The source node transmits secret information required for establishing a pairwise key to the destination node along a path passing through the sink node (S650). The information is transmitted from the source node to the sink node along an upper node direction of the tree routing path, and the information is transmitted from the sink node to the destination node along a lower node direction of the reverse tree routing path. The sink node receives the information from the source node, and searches the routing table for the destination node entry. When the destination node entry is included, the sink node transmits the information to the child node that relays the destination node, and when the destination node entry is not included, the sink node broadcasts the information. When the sink node has the destination node entry, and does not have the entry of the neighboring child node, the neighboring child node broadcasts the information. In order to secure the information between the source node and the destination node, the source node encodes the information using a shared key with the sink node to transmit the information to the sink node, and the sink node decodes the information using a shared key with the source node and then encodes the information using a shared key with the destination node to transmit the information to the destination node. Meanwhile, if the nodes on the path between the sink node and the destination node receive the broadcast information, when the entry of the transmission node which has transmitted the broadcast information is included in its routing table, the node determines that the transmission node is its child node and ends the information relay to the child node.

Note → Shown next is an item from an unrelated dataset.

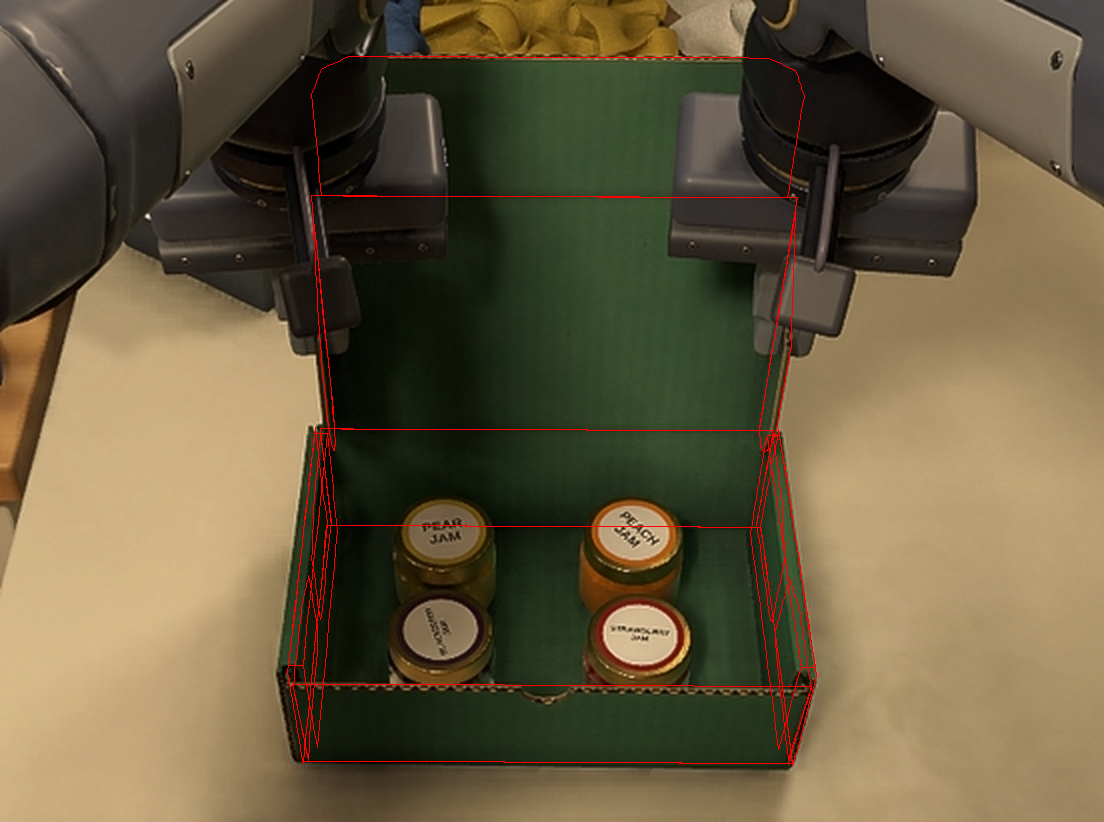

The present invention can provide an efficient and safe key management mechanism and communication environment by providing bi-directional communication between a sink node and sensor nodes through an expanded tree routing, such that a user is provided with a safe sensor network.

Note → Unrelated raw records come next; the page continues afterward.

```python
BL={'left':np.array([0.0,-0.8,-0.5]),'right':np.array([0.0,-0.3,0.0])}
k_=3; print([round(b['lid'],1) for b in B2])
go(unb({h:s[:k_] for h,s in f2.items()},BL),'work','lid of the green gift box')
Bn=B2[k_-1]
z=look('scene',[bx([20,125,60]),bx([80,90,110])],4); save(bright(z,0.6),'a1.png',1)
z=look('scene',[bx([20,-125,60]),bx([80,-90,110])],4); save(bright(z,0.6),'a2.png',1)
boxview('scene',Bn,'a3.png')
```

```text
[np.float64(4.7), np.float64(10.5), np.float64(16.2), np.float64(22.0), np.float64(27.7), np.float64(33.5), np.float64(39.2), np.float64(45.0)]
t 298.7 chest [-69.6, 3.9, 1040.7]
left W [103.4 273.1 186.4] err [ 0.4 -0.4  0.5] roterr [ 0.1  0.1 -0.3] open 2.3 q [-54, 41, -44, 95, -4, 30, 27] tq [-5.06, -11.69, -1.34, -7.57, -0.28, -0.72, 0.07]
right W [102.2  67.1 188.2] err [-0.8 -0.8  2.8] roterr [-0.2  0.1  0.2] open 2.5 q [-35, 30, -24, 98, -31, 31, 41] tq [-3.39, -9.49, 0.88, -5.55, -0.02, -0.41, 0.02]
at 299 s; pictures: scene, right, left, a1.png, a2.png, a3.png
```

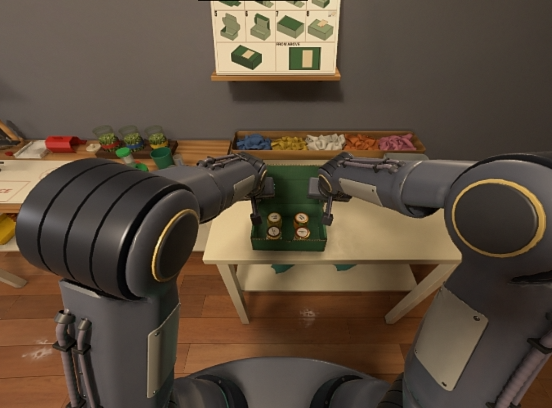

That is, a pairwise key for a safe secret communication between any two nodes can be established in a sensor network by using an expanded tree routing protocol according to the present invention. Also, a unicast communication can be performed between specific nodes or between a sink node and a specific node while using characteristics of a conventional tree routing protocol.

In addition, a safe sensor network system can be built and a specific node included in a sensor network can be commanded or controlled to enable the system to be applied to applications requiring a wider range of characteristics.

The invention can also be embodied as computer readable codes on a computer readable recording medium. The computer readable recording medium is any information storage device that can store information, which can be thereafter read by a computer system. Examples of the computer readable recording medium include read-only memory (ROM), random-access memory (RAM), CD-ROMs, magnetic tapes, floppy disks, optical information storage devices, and carrier waves (such as information transmission through the Internet). The computer readable recording medium can also be distributed over network coupled computer systems so that the computer readable code is stored and executed in a distributed fashion. Also, functional programs, codes, and code segments for accomplishing the present invention can be easily construed by programmers skilled in the art to which the present invention pertains.

While this invention has been particularly shown and described with reference to preferred embodiments thereof, it will be understood by those skilled in the art that various changes in form and details may be made therein without departing from the spirit and scope of the invention as defined by the appended claims. The preferred embodiments should be considered in descriptive sense only and not for purposes of limitation.

Therefore, the scope of the invention is defined not by the detailed description of the invention but by the appended claims, and all differences within the scope will be construed as being included in the present invention.